Fresno, California, U.S.A.

23 May 1954

(Books, page 8)

 

Gyres, Cones and Strata.

 

 

The Unicorn: William Butler Yeats’ Search for Reality, by Virginia Moore, 519 pages. Macmillan. $6.50.

     

So much has been written about Yeats [W. B. Yeats] and his poetry and yet, as the publishers claim, Virginia Moore’s big book is the first attempt in detail to search out the sources of Yeats’ philosophy. It is safe to say that any future criticism of Yeats will find “The Unicorn” indispensable’ it contains a great deal of new material, it sets forth both new and old into proportionate perspective, and despite Dr.

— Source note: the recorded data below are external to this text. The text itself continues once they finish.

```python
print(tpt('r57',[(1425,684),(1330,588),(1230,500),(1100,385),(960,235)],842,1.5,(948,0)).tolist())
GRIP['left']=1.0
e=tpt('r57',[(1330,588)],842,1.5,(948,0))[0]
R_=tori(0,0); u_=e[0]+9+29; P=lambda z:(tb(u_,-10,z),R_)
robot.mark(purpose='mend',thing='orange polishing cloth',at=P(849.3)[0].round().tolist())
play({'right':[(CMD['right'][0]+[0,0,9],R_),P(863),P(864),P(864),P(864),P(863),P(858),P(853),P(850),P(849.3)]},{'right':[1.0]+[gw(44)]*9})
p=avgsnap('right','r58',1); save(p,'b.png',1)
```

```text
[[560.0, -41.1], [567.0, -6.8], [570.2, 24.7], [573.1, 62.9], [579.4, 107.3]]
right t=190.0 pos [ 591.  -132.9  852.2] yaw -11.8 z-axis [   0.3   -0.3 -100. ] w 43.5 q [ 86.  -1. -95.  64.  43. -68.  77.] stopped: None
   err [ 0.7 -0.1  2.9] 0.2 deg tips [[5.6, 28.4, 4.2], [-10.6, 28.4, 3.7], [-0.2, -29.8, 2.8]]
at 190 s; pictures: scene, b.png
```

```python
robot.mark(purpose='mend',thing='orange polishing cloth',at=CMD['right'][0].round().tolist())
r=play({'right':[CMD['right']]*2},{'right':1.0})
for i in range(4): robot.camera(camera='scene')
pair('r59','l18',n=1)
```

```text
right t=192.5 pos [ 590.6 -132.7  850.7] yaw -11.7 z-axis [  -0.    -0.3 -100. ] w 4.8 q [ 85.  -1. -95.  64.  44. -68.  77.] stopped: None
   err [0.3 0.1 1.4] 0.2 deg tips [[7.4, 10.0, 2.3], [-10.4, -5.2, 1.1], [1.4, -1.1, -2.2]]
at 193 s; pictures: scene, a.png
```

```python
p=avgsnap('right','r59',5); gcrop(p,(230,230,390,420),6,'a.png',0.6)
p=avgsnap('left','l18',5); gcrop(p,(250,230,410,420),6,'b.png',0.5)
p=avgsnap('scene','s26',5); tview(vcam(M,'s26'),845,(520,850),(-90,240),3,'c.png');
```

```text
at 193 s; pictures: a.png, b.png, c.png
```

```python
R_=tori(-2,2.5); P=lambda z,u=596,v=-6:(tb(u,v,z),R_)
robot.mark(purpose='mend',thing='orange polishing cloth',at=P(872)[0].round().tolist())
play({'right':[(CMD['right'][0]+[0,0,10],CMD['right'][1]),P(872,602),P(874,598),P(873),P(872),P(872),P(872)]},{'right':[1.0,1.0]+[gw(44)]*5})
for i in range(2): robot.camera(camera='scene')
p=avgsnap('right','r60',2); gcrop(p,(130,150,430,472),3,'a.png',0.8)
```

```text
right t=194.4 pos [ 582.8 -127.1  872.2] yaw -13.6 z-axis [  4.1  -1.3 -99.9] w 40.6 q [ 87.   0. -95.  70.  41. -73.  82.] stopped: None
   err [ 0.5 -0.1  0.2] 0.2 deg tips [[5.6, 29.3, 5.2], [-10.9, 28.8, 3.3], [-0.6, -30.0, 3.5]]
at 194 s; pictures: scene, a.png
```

Moore’s penchant for sentimental prose her book represents an awesome research and a generally intelligent ordering of it.

 

[ . . . ]

 

She investigates from his youth to his old age: from his knowledge of Druidic lore and his interpretations of William Blake to his late-on appropriations of many philosophies. His “Vision” is the major statement in the field and Dr. Moore shows that behind it is a stupefying mixture of Tarot cards, Berkeley, Vico, Croce, Boehme, communication with the dead, Hermetic beliefs, Christian doctrine and an amazing amount of mediaeval nonsense. Sometimes Yeats was convinced he heard voices, had visions, endured adventures out of his body. He ate fungus. He wore ropes and chains and indulged in high-flown rhetoric of a secret order, mystical and banal. That his ventures involved him at one time or another with such characters as Aleister Crowley and the medium Mrs. Crandon seems not to have dimmed his esoteric convictions.